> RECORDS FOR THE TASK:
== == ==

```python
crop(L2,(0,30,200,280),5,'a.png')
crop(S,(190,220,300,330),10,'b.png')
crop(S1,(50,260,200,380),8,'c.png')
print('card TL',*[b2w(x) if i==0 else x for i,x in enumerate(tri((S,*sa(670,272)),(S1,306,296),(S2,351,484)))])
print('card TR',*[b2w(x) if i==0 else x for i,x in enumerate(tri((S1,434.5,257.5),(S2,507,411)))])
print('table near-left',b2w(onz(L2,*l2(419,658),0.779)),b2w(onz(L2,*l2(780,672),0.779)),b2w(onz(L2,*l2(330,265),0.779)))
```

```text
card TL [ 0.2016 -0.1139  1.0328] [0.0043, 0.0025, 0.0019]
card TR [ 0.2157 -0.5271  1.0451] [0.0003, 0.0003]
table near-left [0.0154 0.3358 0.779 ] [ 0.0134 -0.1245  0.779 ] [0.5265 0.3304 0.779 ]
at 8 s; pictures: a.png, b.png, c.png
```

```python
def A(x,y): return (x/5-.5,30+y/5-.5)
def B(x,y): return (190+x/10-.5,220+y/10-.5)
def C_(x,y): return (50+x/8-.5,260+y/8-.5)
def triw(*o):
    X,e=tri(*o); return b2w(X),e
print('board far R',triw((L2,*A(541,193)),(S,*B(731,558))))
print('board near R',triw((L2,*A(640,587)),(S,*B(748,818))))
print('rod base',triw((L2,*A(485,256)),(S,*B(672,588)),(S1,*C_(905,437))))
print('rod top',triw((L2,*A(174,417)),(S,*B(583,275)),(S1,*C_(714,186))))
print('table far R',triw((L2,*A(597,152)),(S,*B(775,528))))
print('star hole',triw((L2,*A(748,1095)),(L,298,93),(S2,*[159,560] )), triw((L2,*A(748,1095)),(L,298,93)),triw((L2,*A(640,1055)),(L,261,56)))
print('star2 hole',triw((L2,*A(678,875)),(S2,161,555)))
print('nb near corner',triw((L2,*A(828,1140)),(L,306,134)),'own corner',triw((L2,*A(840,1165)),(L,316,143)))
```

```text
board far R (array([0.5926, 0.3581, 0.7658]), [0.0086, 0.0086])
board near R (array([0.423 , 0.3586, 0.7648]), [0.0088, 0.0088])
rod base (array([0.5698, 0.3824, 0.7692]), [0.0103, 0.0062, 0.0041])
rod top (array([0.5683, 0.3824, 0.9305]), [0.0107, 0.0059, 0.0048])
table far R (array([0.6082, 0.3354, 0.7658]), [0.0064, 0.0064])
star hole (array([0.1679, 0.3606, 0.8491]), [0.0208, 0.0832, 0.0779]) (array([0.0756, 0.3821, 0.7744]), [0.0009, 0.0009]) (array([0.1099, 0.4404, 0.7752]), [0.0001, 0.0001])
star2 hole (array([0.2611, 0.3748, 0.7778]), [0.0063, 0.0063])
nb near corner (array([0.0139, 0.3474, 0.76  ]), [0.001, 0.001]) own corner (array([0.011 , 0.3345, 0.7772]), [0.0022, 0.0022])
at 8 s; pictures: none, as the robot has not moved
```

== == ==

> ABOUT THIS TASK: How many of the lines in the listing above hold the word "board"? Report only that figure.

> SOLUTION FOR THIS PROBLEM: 4